Undamaged asbestos is harmless. But when disturbed, its tiny fibers pose potentially serious health risks.

Roseman said he has been concerned about conditions at Masterman for “a number of months.”

Construction work is ongoing at the school, with a roof replacement project underway. It is unclear whether the construction is related to the asbestos.

With the exception of a relatively small number of students who returned two days a week over the spring, children have been out of the building since March 2020. They are set to return to the building Tuesday.

“We want to get back to teaching children and promoting their growth, and we will find a way to work outside of the building” until demands around transparency and environmental safety are met, the educators wrote in their letter.

The district has a long history of environmental trouble — problems with lead paint and asbestos, and issues remediating those risks safely. Most recently, a disastrous major construction project at Benjamin Franklin High School displaced more than 1,000 students, wasted millions of dollars, and endangered the health of staff and children, according to an Inquirer investigation and the district’s inspector general.

Masterman staff want Kenney, City Council, and the school board to order the district to release all environmental documents, reports, and other information related to asbestos, and they want clearer answers about conditions at Masterman and at any other school where environmental hazards may be present. They are asking for better cooperation from the administration with the Philadelphia Federation of Teachers, too.

“We have already seen what might happen if these issues are ignored, with the terminal cancer diagnosis of our colleague caused by asbestos exposure in district buildings,” the teachers wrote in their Wednesday letter.

Lea DiRusso, a longtime district teacher, was diagnosed with mesothelioma, a lethal, asbestos-linked cancer, after working in schools with known damaged asbestos. The School District paid DiRusso an $850,000 settlement in 2020.

“These conditions should not exist at Masterman,” Masterman staff wrote in their letter. “They should not exist at McClure. They should not exist at Ben Franklin. They should not exist in any building in the School District of Philadelphia. To know that we are safe, and to know that our students are safe, we need more information, and we need it now.”

The teachers’ action builds on information Masterman parents have been asking for over several years. At first, parents trusted the district and believed the school — an elite city magnet that serves children from all over Philadelphia and often ranks at the top of all public schools in the state — was up to par, physically. They began to worry as they learned of asbestos in a storage closet often used by the parents’ group.

“It’s not that we were complacent, it’s just that we believed what they were telling us,” said Barbara Dallao, chair of the parents’ group’s environmental committee. Dallao said the district has let areas of imminent hazard fester at the school for years.
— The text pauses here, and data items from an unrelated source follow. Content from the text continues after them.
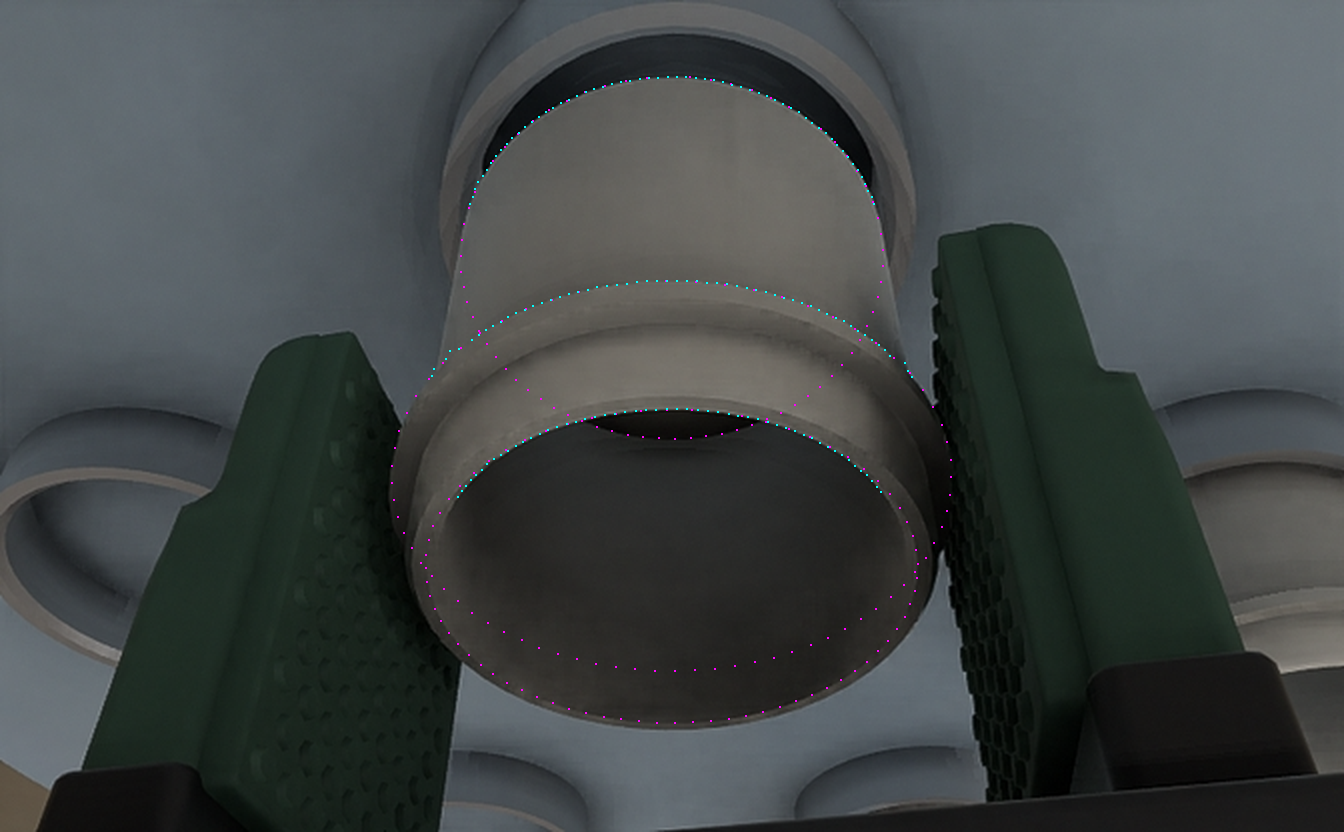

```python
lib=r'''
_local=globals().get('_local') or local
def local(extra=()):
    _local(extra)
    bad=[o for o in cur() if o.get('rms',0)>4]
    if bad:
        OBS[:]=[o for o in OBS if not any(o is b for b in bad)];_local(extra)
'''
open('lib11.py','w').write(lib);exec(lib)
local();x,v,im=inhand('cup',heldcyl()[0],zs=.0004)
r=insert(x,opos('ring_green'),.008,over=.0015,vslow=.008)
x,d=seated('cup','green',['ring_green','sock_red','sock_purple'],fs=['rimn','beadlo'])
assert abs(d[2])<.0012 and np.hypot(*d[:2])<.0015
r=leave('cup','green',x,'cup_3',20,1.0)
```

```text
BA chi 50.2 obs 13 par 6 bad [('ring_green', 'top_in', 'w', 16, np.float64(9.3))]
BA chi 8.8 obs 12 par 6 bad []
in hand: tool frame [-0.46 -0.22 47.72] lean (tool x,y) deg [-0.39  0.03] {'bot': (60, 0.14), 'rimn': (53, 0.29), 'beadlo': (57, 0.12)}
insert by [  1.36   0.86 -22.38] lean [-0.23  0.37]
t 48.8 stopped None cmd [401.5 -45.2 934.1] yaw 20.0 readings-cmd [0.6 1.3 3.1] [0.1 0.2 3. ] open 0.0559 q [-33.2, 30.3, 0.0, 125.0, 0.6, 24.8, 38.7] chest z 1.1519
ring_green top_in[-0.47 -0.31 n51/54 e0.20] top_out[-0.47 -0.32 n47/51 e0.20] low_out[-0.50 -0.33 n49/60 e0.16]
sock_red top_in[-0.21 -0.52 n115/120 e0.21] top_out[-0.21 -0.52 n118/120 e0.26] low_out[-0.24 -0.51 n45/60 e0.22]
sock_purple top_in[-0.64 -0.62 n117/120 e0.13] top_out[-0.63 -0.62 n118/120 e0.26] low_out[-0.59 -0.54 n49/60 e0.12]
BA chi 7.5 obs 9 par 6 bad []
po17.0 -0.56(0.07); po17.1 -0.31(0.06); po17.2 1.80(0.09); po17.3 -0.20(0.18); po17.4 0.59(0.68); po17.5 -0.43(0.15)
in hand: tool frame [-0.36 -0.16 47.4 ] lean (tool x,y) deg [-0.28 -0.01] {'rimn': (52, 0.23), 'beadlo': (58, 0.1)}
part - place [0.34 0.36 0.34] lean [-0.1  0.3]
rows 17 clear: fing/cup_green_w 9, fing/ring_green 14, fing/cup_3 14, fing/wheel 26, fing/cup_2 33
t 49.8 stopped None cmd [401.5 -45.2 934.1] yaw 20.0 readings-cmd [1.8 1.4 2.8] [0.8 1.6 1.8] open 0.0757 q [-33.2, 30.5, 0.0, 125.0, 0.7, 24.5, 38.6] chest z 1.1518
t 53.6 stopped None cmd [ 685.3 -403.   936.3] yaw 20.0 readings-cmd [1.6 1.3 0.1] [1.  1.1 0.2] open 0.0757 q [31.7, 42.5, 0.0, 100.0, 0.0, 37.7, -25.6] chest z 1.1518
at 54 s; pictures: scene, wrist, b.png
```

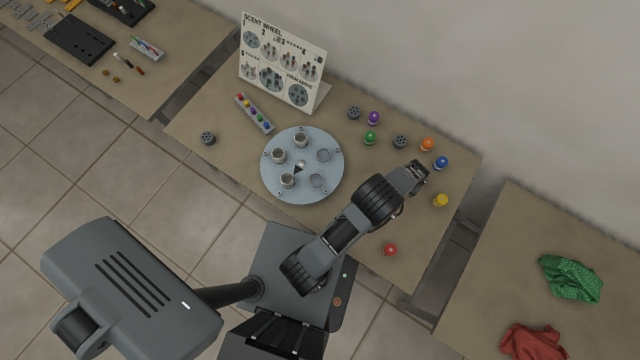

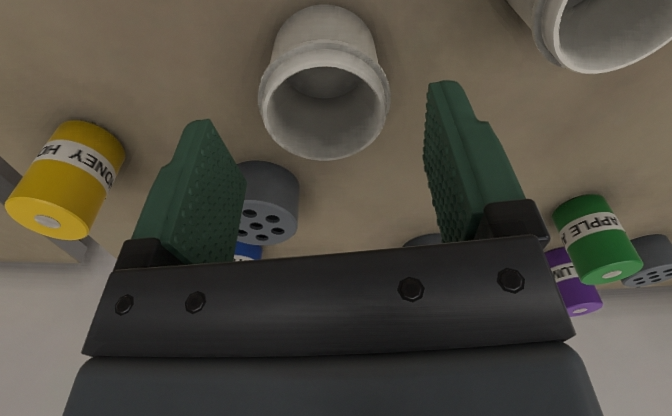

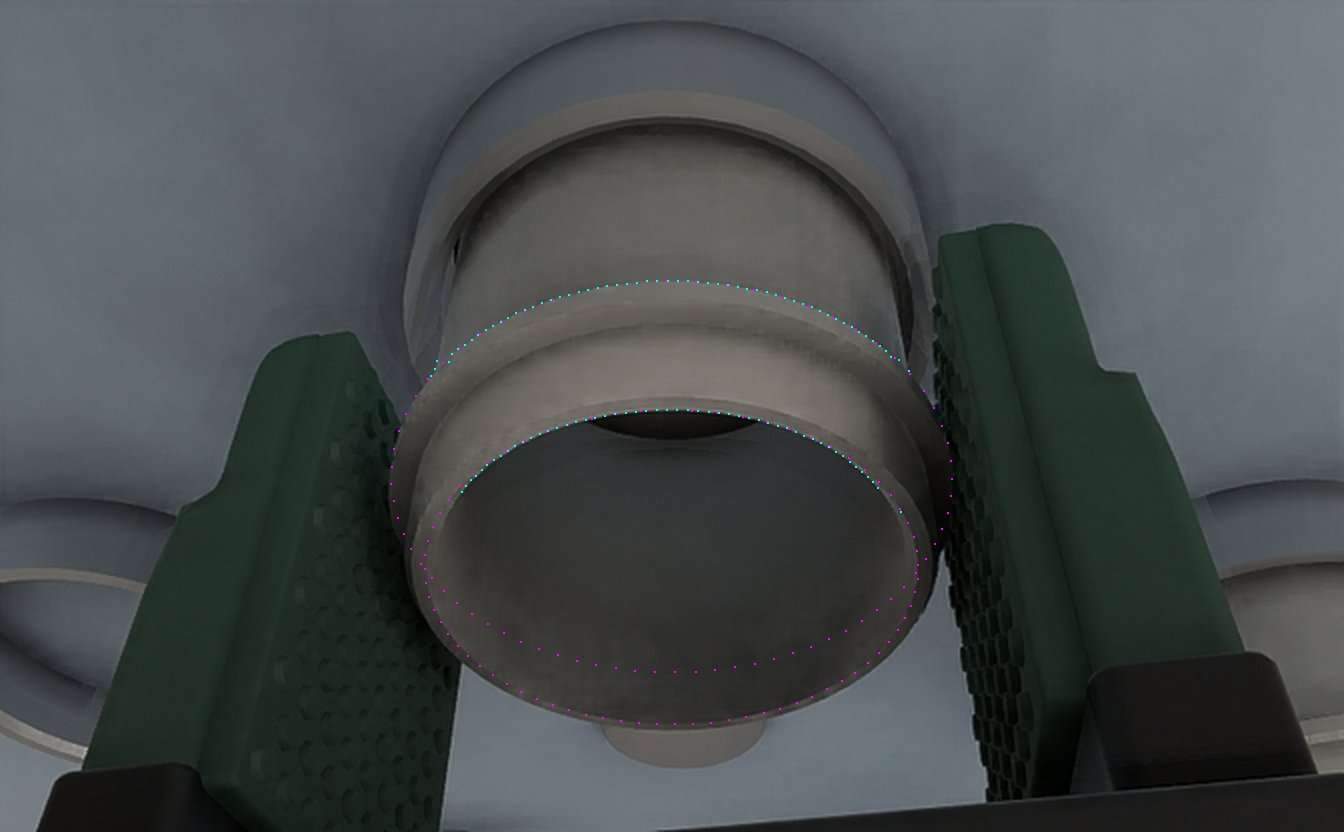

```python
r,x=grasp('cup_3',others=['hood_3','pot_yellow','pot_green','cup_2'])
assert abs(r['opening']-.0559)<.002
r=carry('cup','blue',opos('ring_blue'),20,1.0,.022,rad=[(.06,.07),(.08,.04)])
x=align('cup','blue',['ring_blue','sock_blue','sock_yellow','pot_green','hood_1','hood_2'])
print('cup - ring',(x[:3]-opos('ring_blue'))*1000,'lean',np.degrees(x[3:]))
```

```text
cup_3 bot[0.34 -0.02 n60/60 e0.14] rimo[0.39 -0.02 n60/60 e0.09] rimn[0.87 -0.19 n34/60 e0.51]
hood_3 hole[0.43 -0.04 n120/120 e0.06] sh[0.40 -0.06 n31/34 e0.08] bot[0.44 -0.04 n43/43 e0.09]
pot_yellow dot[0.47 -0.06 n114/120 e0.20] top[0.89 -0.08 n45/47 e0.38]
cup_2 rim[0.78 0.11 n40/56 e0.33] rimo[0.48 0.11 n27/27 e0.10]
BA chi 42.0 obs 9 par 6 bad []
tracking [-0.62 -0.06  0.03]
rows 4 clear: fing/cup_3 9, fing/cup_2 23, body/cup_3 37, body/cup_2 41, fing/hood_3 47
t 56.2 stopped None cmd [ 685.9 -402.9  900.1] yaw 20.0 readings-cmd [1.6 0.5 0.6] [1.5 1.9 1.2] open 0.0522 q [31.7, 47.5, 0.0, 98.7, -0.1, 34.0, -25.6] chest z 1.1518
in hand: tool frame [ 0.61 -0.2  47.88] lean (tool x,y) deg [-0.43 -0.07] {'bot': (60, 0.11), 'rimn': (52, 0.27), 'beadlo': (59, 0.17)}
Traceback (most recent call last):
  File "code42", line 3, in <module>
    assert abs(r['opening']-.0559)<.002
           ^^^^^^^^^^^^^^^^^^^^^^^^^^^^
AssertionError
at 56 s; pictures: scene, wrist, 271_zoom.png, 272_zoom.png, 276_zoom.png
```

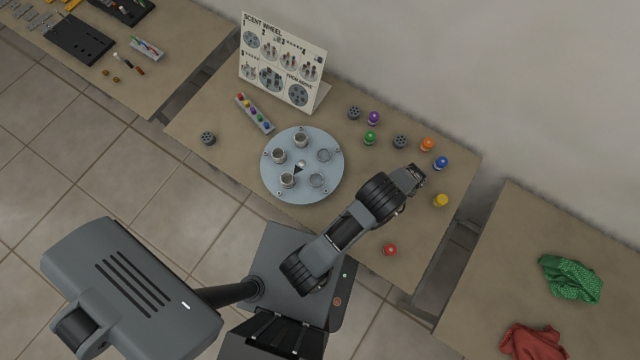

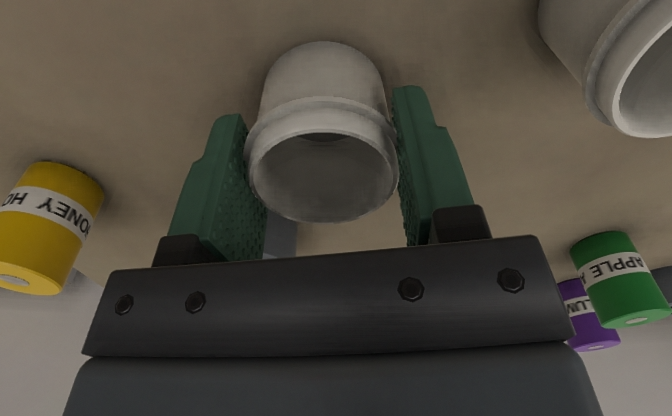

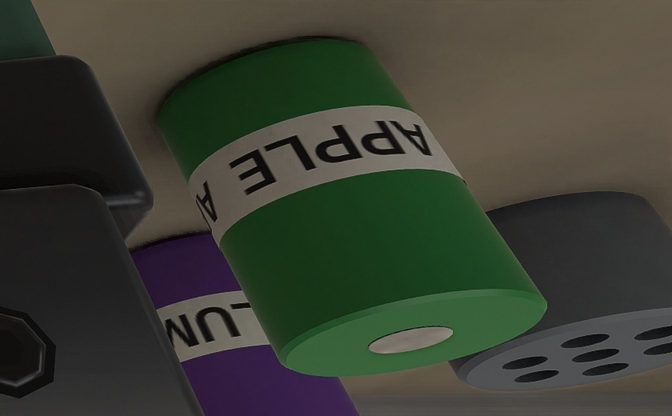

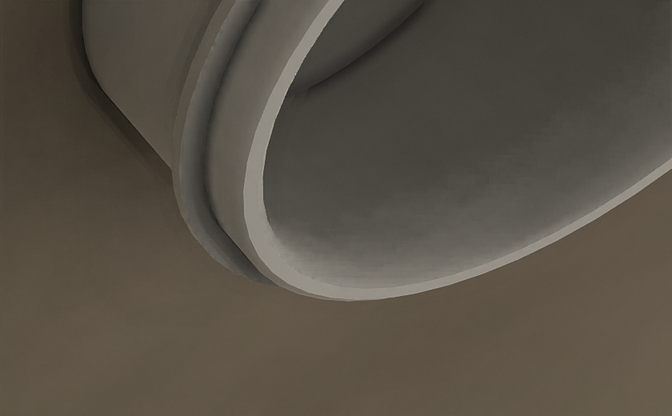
The district tried to block parents from getting records, and at times has underplayed or outright lied about asbestos hazards, Dallao said. Eventually, the group got some of the information it was seeking via a Freedom of Information Act request, which showed the latest asbestos risks.

Not making full information easily available “is flipping the bird, and not taking our student and teacher safety seriously,” Dallao said. Parents said that the district needs outside oversight of asbestos jobs going forward and that Masterman is just the tip of the iceberg.

“This fight is for our school and our teachers,” Dallao said, “but it is also our fight for every school, especially those in the most underprivileged areas, who may not know the extent of what’s going on.”